The paper proposes a geometric reinforcement learning (RL) framework that treats policies as mappings into the Wasserstein space of action probability distributions.
It establishes a Riemannian structure based on stationary distributions, defines the policy tangent space, and studies geodesics with attention to measurability issues for the associated vector fields.
The authors formulate a general RL optimization objective and build a gradient flow using Otto’s calculus, enabling a rigorous second-order analysis by deriving the gradient and Hessian of an energy functional.
The approach is validated with numerical experiments in low-dimensional settings and extended to higher-dimensional cases by parameterizing the policy with a neural network and optimizing via an ergodic approximation of the cost.

Abstract

We present a geometric framework for Reinforcement Learning (RL) that views policies as maps into the Wasserstein space of action probabilities.

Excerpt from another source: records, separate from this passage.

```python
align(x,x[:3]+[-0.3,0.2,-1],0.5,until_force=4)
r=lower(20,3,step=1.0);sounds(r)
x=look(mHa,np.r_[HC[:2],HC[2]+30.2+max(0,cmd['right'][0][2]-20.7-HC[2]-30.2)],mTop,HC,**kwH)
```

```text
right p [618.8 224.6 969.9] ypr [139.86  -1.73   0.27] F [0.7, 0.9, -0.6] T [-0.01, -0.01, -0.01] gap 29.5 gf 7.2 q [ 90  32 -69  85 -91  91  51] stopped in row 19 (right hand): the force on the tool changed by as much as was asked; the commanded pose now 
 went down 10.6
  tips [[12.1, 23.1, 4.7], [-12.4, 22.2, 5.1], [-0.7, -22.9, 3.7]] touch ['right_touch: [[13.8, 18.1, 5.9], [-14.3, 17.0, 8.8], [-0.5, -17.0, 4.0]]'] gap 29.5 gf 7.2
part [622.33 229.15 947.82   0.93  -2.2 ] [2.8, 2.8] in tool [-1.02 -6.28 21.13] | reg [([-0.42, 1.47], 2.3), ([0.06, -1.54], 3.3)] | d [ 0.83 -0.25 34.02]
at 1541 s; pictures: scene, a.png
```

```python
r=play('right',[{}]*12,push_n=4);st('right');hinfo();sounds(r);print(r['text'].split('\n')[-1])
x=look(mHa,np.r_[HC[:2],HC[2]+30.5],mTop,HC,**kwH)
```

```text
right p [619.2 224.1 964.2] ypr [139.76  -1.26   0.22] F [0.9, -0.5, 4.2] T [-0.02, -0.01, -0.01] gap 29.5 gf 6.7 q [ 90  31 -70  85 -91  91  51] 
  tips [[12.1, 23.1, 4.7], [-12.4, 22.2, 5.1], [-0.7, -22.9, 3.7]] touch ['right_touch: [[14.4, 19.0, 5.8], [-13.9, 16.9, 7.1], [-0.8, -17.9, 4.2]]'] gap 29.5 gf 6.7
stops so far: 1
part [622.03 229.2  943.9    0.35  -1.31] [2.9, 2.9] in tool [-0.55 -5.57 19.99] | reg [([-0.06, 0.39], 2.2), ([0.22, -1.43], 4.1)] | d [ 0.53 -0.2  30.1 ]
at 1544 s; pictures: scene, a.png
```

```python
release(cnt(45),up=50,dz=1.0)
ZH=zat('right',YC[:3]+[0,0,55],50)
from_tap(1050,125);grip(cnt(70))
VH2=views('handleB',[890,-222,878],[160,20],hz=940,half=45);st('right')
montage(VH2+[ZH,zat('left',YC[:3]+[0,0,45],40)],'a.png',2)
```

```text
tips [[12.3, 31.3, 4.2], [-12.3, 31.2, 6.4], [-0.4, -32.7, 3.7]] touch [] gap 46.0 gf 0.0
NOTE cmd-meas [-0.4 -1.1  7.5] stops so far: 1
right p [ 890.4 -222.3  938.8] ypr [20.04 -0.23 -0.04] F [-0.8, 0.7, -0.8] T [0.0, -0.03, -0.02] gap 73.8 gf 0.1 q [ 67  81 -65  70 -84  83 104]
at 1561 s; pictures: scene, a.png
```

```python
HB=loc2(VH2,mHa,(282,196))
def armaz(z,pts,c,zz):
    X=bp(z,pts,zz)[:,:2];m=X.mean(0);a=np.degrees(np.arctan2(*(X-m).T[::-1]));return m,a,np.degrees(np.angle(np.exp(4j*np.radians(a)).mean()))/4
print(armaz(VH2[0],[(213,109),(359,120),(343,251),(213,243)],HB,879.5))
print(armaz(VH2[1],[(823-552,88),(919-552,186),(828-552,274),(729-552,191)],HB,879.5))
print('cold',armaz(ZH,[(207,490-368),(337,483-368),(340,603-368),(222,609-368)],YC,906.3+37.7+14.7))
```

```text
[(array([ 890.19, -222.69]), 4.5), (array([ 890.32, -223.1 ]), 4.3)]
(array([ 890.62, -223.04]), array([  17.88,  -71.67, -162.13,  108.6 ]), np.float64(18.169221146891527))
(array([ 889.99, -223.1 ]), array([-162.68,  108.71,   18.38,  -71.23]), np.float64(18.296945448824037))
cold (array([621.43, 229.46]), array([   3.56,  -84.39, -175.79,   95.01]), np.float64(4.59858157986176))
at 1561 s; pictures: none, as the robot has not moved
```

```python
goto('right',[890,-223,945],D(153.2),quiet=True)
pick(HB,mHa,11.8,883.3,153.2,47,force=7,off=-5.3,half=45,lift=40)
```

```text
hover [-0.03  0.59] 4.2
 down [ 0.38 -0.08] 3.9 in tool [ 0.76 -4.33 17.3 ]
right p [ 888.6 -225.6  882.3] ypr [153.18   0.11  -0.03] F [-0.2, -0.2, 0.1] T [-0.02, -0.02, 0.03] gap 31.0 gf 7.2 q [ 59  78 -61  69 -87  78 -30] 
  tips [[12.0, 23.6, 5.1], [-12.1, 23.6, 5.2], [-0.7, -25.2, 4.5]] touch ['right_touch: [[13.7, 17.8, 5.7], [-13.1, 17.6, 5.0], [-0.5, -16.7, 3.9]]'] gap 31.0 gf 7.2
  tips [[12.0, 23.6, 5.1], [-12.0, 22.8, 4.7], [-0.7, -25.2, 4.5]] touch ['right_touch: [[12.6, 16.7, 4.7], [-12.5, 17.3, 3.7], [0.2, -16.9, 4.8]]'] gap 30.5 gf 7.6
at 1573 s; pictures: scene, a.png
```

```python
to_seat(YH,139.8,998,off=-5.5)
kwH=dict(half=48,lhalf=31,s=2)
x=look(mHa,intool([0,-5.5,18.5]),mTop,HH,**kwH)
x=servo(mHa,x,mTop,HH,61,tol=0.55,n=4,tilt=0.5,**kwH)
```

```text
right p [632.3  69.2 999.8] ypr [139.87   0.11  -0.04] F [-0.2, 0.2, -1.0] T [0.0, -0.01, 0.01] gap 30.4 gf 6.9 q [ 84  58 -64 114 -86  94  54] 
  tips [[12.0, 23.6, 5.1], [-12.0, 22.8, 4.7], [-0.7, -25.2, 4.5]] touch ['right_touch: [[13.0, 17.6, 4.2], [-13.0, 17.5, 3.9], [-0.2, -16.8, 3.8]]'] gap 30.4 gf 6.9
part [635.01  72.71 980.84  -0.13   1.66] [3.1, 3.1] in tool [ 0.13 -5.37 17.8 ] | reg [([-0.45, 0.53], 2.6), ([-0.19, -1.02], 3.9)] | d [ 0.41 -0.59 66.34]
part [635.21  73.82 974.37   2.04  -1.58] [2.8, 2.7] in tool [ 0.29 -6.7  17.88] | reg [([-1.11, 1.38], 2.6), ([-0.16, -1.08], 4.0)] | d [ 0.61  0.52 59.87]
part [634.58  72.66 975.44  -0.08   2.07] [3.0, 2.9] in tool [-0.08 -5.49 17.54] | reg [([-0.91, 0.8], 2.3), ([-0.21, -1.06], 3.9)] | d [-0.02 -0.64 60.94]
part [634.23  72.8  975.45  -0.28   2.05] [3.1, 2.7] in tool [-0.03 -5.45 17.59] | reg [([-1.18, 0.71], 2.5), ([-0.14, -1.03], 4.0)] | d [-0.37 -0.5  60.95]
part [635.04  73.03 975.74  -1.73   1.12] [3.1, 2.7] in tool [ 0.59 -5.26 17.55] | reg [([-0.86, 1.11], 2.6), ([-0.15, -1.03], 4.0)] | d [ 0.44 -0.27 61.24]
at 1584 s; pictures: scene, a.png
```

First, we define a Riemannian structure induced by stationary distributions, proving its existence in a general context. We then define the tangent space of policies and characterize the geodesics, specifically addressing the measurability of vector fields mapped from the state space to the tangent space of probability measures over the action space. Next, we formulate a general RL optimization problem and construct a gradient flow using Otto's calculus. We compute the gradient and the Hessian of the energy, providing a formal second-order analysis. Finally, we illustrate the method with numerical examples for low-dimensional problems, computing the gradient directly from our theoretical formalism. For high-dimensional problems, we parameterize the policy using a neural network and optimize it based on an ergodic approximation of the cost.